TI&T and Hunter successfully demurred to the allegations of the complaint. A demurrer tests the pleading alone and not the evidence or other extrinsic matters and for this reason will lie only where the defects appear on the face of the pleading. (Code Civ.Proc., § 430.30.) "(I)t is wholly beyond the scope of the inquiry to ascertain whether the facts stated are true or untrue. That is always the ultimate question to be determined by the evidence upon a trial of the questions of fact.
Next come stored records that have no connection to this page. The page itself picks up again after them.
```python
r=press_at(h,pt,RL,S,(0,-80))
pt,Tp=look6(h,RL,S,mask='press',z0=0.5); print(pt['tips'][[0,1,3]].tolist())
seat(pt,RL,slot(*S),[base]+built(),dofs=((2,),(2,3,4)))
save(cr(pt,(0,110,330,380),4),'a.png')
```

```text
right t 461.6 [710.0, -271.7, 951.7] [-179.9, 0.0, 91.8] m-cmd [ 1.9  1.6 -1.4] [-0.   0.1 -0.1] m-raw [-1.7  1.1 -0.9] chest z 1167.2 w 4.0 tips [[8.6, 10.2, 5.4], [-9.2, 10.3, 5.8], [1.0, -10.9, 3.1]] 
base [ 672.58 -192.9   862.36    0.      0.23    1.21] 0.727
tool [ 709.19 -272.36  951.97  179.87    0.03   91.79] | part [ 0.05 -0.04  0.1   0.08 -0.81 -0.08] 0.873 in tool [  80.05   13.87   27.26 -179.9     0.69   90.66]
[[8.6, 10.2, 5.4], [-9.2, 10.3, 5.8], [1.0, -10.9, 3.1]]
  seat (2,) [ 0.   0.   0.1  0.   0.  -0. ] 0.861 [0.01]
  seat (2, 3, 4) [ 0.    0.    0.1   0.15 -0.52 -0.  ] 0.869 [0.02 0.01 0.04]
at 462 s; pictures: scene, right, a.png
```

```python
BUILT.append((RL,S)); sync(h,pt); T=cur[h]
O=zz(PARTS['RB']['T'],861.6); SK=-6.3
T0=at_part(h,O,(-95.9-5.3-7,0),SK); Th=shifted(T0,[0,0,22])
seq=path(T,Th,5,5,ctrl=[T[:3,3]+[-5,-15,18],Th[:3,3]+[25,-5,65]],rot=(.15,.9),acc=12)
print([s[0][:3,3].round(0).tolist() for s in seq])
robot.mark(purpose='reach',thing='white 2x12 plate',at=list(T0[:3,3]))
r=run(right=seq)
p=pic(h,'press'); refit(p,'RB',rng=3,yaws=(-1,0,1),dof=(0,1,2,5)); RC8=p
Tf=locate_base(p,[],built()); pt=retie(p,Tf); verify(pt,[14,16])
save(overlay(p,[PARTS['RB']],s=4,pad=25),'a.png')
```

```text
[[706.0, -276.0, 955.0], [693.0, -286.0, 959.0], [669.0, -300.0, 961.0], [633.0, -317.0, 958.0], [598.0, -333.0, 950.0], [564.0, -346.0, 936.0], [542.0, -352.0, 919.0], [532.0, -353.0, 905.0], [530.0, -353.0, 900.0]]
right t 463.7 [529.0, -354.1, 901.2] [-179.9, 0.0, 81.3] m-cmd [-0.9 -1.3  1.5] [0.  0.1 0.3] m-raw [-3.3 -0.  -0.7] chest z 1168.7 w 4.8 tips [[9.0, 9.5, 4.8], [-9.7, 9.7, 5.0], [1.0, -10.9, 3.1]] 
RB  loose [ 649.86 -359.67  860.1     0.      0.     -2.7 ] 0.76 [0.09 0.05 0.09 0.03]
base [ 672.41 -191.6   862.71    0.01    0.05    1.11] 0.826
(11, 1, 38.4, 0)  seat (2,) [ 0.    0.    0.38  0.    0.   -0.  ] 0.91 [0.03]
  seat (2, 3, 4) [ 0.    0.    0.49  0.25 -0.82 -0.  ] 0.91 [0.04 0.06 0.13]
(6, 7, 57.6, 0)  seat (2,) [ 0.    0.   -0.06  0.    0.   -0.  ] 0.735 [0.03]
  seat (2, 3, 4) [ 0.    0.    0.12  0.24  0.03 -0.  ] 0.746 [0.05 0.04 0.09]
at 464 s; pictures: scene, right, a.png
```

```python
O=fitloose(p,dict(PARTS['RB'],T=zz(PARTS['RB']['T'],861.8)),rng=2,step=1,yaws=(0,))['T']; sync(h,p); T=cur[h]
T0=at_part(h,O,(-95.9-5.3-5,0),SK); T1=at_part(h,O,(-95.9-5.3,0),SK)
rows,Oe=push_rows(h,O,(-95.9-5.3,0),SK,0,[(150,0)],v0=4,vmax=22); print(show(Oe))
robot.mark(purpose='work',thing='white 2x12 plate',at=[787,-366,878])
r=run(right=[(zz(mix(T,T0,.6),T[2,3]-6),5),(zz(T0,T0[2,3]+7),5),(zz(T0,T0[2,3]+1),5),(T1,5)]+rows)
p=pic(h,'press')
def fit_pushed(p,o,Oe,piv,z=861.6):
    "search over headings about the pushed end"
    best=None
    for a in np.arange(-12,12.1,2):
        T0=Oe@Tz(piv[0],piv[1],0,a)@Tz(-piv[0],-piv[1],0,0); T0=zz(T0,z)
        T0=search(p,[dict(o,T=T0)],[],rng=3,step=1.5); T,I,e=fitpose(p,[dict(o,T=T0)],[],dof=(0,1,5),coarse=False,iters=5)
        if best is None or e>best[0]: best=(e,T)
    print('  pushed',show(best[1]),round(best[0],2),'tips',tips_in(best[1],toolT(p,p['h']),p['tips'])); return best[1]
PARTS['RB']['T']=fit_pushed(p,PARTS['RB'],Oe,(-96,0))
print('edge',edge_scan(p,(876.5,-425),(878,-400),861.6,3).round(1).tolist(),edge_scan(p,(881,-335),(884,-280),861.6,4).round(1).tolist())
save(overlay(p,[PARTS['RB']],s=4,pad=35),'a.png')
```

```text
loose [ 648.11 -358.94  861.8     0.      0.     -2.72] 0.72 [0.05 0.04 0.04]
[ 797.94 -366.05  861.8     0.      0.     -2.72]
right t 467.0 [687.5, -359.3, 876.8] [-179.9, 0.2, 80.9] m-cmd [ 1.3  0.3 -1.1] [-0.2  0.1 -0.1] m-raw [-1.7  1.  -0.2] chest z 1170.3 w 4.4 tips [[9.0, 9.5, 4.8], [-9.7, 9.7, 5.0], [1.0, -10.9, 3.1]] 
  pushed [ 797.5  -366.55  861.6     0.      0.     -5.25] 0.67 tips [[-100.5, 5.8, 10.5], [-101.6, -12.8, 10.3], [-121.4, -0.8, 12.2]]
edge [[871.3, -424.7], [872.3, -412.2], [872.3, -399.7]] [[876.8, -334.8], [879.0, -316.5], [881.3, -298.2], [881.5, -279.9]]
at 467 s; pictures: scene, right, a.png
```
Obviously, the complaint, when appropriately challenged, whether for want of sufficient facts or for an insufficient or inartificial (sic) statement of the facts, must stand or fall by its own force. Nothing dehors the pleading itself can be considered to determine whether it is obnoxious to objections made against it as a pleading." (Colm v. Francis (1916) 30 Cal.App. 742, 753, 159 P. 237, 241.) For purposes of the demurrer, and hence this appeal, TI&T and Hunter have admitted all material, issuable facts properly pleaded in the complaint, however improbable they may be. (McHugh v. Howard (1958) 165 Cal.App.2d 169, 174, 331 P.2d 674; Griffith v. Department of Public Works (1956) 141 Cal.App.2d 376, 381, 296 P.2d 838.) We proceed to consider whether the complaint is sufficient.

I

Causes of action one through three of the second amended complaint are based upon the acts of defendant Silva. Plaintiffs claim a cause against defendants for the alleged misrepresentation of Silva through the doctrine of respondeat superior. Simply stated, the doctrine of respondeat superior imposes liability upon an innocent principal or employer for the torts of his agent or employee which are committed within the scope of employment whether or not the agent or employee acts in excess of his authority or contrary to his instructions. (1 Witkin, Summary of Cal. Law (8th ed. 1973) Agency and Employment, § 155, pp. 754-755.) Moreover, a principal may become liable for the fraud and/or misrepresentation of...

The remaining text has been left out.